UK HealthCare

UK Cardiologist Discovers 'Game Changer' Therapy for Heart Failure Patients

Dr. Emma Birks, UKHC Gill Heart & Vascular Institute
Dr. Emma Birks University of Kentucky HealthCare's heart failure section chief, is working on a new treatment therapy that recovers the hearts of some patients with advanced stage chronic heart failure.

LEXINGTON, Ky. (Oct. 27, 2020) — Dr. Emma Birks, UK HealthCare's heart failure section chief, is working on a new treatment therapy that recovers the hearts of some patients with advanced-stage chronic heart failure and ultimately cut down the number of heart transplants needed.

Birks' study, "REmission from Stage D Heart Failure: RESTAGE-HF," is featured in the publication Circulation.

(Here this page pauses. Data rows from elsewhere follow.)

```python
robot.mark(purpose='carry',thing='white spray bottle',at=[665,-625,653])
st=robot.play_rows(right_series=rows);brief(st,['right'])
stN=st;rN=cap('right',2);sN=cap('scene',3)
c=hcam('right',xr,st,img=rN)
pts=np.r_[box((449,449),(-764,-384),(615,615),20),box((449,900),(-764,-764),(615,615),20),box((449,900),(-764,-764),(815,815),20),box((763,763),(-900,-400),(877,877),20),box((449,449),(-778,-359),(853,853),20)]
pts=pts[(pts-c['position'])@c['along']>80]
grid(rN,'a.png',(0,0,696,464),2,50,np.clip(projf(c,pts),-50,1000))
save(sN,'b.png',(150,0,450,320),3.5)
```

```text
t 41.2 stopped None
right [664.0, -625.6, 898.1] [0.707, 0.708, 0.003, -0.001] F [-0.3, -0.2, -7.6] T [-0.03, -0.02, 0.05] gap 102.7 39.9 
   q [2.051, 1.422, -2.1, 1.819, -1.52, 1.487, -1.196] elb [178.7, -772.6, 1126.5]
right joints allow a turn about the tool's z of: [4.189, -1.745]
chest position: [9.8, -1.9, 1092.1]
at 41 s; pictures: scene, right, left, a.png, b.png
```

The multicenter study, involving 40 patients from six high-profile medical centers across the United States, tested myocardial recovery using a cardiovascular treatment toolleft ventricular assist devices (LVAD). LVADs are typically used in end-stage heart failure patients as a therapy of last resort, most often as a bridge to transplant or destination therapy in patients considered to have failed medical therapy for advanced chronic heart failure.

Birks' team has found that instead of using LVADs as a temporary solution, of sorts, it can be used in combination with aggressive medical therapy and regular testing of underlying myocardial function, to promote recovery of the patient's own heart, which ultimately can result in the patient recovering and the LVAD being removed.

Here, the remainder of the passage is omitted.